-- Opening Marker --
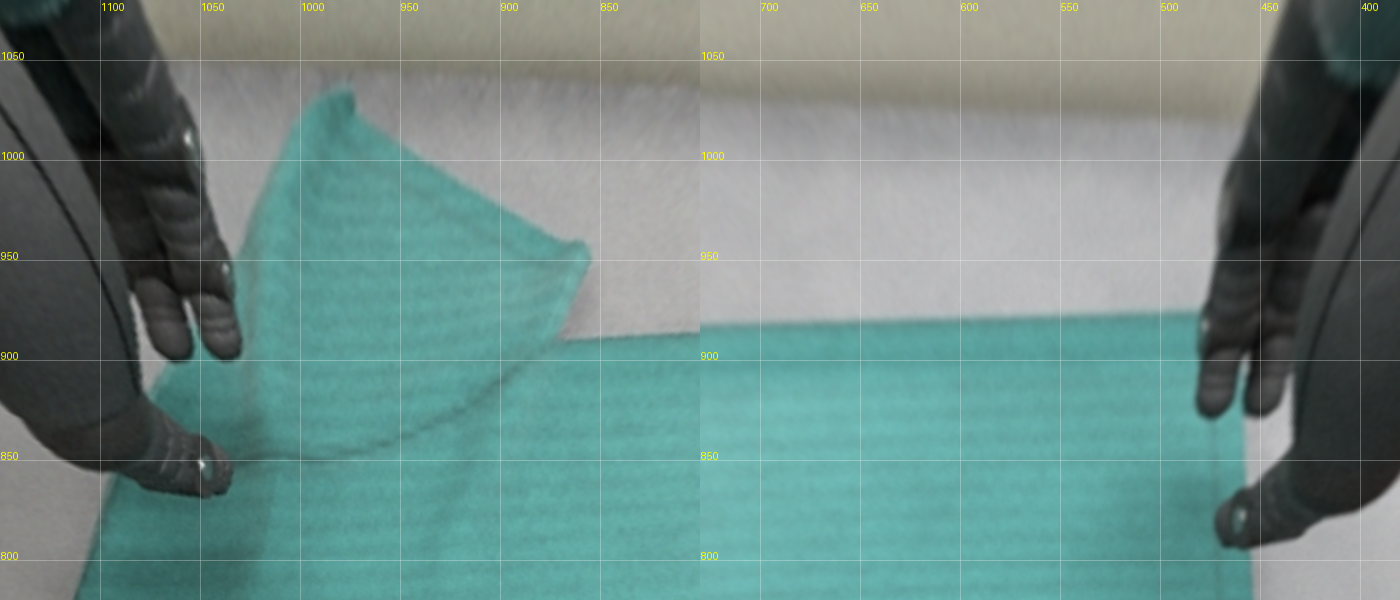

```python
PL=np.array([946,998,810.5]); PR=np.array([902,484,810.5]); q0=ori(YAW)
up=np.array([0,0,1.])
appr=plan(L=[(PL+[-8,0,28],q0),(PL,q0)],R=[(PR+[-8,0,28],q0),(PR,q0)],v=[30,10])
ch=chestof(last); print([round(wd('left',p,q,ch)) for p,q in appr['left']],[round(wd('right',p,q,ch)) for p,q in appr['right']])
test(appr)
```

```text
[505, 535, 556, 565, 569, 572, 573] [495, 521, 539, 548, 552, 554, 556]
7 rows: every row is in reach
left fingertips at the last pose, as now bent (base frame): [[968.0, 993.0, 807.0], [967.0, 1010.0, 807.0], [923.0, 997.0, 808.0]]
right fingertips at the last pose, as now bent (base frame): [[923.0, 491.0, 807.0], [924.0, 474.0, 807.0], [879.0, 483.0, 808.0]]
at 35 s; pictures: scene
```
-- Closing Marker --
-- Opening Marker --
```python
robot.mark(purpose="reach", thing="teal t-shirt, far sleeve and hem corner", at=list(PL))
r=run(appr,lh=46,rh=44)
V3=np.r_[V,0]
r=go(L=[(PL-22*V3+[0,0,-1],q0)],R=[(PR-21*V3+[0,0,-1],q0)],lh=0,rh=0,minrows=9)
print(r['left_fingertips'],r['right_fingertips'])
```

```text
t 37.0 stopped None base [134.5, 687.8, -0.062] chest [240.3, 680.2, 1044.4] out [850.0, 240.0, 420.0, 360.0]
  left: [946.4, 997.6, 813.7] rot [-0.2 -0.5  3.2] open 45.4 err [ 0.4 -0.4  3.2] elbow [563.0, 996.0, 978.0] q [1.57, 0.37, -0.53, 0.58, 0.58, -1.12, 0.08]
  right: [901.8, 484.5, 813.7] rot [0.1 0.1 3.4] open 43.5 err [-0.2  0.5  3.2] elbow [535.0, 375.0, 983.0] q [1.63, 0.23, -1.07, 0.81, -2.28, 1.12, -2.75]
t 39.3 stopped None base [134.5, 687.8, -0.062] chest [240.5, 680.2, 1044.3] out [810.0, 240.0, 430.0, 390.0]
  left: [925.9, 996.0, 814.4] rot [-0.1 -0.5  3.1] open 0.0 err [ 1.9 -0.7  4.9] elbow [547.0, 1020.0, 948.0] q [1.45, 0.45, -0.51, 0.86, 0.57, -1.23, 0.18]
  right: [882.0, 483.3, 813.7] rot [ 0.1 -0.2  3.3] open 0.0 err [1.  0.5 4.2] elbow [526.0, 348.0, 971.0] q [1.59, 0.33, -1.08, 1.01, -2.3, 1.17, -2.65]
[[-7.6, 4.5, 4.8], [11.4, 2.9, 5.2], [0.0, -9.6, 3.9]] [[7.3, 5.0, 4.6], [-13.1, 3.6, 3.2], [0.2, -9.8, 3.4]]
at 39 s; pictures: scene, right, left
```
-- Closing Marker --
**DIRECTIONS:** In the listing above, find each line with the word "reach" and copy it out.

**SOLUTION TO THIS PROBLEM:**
7 rows: every row is in reach
robot.mark(purpose="reach", thing="teal t-shirt, far sleeve and hem corner", at=list(PL))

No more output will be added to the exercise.